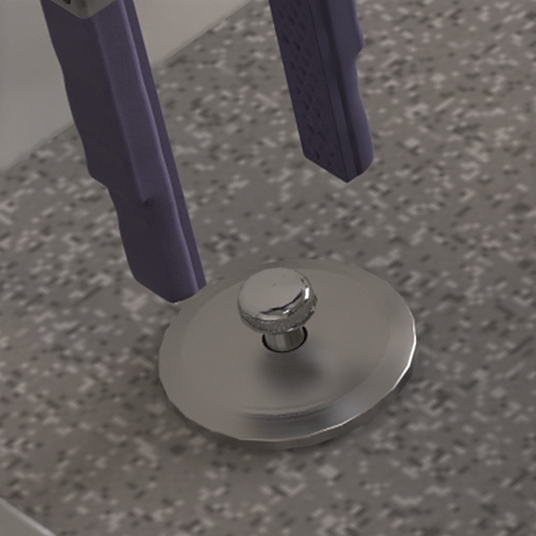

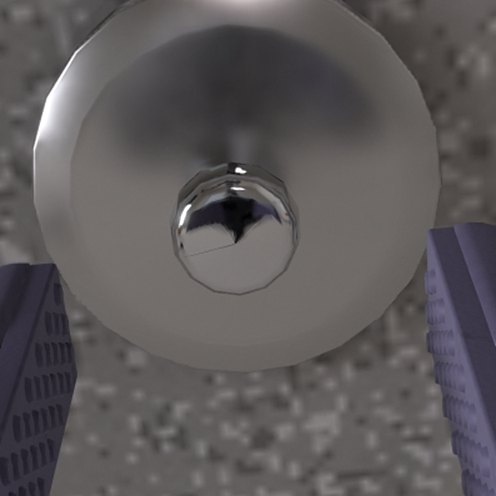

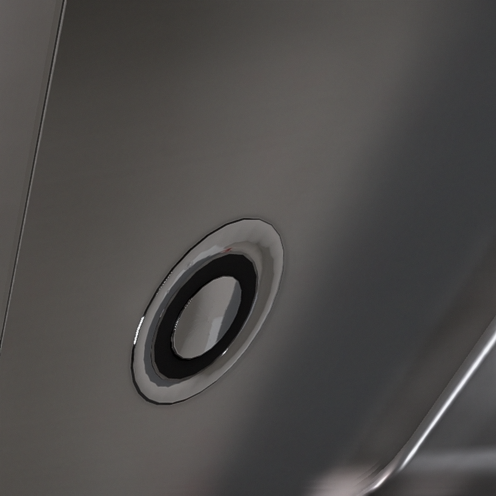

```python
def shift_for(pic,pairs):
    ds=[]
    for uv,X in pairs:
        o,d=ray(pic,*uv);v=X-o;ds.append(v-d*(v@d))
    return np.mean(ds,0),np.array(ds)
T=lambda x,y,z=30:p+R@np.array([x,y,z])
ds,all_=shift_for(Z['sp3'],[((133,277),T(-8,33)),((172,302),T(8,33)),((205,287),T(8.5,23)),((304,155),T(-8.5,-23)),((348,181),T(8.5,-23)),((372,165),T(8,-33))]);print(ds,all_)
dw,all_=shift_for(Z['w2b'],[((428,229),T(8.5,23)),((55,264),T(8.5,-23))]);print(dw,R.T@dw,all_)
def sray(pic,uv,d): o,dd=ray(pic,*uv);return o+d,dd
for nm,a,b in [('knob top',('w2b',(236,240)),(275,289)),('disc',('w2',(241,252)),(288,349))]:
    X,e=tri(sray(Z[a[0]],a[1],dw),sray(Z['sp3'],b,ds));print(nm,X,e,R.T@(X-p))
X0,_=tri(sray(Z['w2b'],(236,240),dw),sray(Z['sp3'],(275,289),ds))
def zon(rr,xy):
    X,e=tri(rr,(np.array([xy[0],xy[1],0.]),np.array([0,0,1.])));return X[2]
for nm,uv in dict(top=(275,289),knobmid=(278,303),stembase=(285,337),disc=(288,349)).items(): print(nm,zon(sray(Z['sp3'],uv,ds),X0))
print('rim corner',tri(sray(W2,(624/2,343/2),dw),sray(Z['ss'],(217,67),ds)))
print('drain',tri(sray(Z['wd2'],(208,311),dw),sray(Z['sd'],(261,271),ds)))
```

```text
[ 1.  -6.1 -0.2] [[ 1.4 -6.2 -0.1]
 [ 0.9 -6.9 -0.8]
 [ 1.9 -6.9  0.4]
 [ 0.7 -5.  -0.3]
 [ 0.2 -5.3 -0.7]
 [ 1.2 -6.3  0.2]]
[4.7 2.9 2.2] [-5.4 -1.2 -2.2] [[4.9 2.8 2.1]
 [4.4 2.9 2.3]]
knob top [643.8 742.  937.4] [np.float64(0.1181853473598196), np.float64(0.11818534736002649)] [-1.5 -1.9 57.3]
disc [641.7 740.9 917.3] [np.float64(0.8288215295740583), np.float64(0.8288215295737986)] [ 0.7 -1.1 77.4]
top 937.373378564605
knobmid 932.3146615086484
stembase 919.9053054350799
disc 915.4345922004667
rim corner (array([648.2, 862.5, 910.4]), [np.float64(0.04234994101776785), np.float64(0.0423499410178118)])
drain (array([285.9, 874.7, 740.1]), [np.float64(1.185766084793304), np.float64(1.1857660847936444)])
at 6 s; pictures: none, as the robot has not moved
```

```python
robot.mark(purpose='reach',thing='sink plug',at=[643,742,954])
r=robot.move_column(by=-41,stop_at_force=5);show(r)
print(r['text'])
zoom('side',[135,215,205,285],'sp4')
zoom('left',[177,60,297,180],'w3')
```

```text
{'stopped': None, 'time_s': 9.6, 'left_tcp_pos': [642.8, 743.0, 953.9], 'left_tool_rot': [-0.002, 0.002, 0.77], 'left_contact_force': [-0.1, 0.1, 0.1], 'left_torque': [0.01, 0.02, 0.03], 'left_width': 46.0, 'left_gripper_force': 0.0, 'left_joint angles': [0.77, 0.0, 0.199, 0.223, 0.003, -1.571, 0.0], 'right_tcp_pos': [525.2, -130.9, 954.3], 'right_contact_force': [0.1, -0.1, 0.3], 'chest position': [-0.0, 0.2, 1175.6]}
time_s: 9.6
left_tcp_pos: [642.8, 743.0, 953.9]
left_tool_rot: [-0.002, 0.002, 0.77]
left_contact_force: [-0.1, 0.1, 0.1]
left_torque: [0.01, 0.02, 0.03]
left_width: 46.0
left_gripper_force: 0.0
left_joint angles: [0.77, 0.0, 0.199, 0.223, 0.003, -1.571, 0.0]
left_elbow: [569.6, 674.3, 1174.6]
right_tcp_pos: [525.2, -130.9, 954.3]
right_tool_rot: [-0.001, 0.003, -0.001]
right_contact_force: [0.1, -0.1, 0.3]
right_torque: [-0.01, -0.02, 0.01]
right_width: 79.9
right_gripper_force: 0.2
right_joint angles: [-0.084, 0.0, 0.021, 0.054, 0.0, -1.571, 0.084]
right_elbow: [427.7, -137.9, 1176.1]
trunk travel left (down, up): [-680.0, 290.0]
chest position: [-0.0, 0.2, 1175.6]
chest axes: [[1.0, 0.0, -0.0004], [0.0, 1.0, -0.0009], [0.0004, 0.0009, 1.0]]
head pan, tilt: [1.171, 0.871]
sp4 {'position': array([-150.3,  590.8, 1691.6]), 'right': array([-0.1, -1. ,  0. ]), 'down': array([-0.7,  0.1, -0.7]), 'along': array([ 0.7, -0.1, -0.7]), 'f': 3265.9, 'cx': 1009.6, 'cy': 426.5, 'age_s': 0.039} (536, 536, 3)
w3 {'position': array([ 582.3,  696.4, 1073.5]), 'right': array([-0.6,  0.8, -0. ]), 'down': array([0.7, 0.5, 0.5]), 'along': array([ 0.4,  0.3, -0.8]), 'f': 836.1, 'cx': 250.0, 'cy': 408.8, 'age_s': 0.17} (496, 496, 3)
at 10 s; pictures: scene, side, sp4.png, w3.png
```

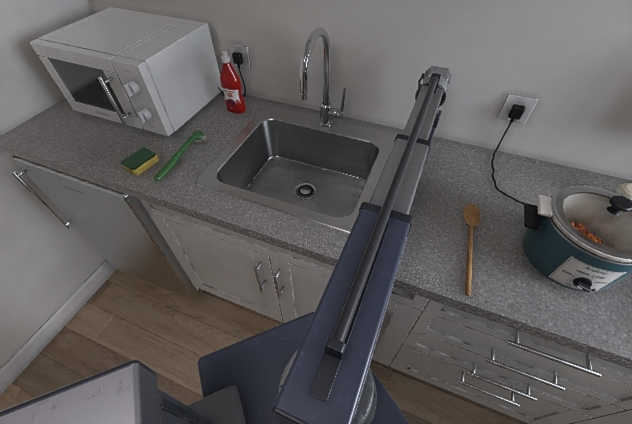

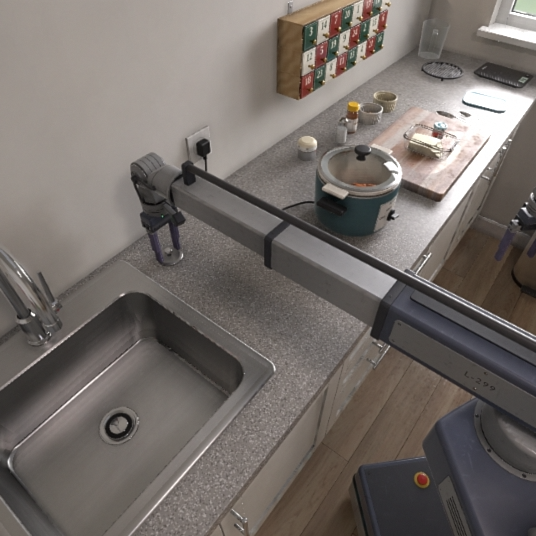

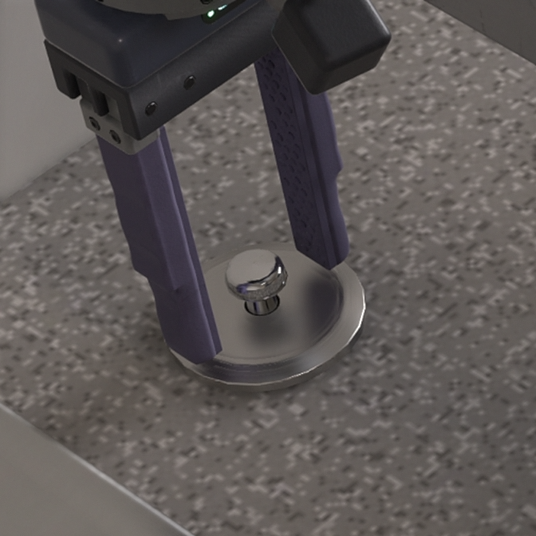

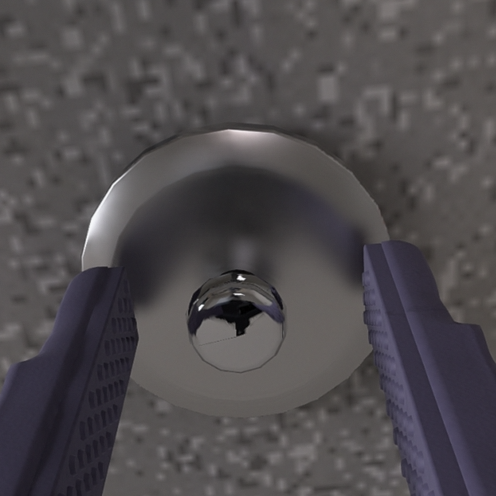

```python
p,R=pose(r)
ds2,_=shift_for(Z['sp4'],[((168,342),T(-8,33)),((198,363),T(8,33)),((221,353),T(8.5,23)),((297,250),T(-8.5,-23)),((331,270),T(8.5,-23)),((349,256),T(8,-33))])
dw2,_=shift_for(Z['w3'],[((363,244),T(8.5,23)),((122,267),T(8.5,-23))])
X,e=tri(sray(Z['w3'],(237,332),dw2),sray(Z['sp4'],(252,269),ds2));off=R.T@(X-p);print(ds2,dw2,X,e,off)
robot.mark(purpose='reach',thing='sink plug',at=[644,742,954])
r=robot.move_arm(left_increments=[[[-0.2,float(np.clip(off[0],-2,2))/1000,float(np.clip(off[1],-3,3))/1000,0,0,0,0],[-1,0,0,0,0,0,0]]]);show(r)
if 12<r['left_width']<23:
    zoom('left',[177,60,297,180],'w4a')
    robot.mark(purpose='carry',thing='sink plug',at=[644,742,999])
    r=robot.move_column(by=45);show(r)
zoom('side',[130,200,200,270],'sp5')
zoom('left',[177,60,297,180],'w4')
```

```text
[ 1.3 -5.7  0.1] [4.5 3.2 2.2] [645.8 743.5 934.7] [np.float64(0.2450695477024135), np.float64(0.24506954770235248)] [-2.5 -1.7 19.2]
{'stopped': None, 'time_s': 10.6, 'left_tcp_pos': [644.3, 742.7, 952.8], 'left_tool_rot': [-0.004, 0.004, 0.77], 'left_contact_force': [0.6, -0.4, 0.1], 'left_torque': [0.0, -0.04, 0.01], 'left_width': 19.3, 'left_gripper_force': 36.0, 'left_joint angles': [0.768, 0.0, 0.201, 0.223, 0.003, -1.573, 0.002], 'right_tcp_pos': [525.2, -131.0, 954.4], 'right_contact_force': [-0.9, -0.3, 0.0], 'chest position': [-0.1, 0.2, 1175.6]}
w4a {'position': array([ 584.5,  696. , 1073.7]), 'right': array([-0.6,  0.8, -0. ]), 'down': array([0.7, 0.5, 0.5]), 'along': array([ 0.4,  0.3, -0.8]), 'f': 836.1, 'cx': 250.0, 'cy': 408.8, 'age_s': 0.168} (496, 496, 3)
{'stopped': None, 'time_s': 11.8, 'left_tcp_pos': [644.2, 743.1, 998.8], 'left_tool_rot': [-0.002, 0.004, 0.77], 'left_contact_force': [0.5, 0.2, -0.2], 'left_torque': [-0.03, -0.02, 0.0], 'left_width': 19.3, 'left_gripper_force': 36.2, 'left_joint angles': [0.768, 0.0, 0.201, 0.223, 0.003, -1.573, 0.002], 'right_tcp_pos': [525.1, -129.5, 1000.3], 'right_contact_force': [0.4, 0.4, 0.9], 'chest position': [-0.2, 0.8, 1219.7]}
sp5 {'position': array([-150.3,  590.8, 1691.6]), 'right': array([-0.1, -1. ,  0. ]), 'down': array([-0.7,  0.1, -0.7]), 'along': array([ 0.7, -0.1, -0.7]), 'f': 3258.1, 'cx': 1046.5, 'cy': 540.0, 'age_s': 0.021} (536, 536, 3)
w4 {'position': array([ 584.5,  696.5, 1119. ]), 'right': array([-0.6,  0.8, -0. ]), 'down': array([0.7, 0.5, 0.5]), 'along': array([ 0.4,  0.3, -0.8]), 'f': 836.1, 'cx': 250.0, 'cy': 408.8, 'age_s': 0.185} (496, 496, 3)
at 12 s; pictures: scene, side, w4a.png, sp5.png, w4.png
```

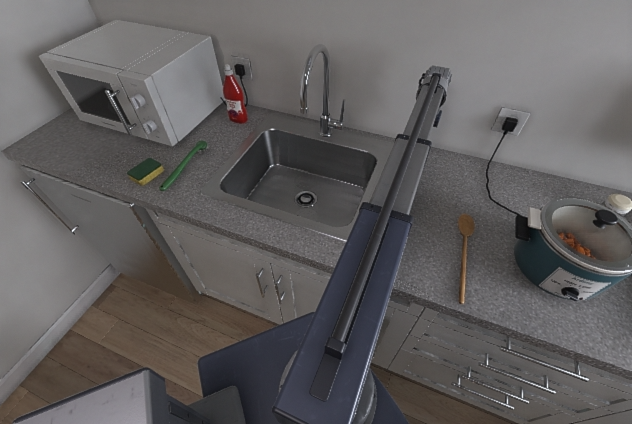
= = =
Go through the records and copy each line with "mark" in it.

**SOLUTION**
robot.mark(purpose='reach',thing='sink plug',at=[643,742,954])
robot.mark(purpose='reach',thing='sink plug',at=[644,742,954])
    robot.mark(purpose='carry',thing='sink plug',at=[644,742,999])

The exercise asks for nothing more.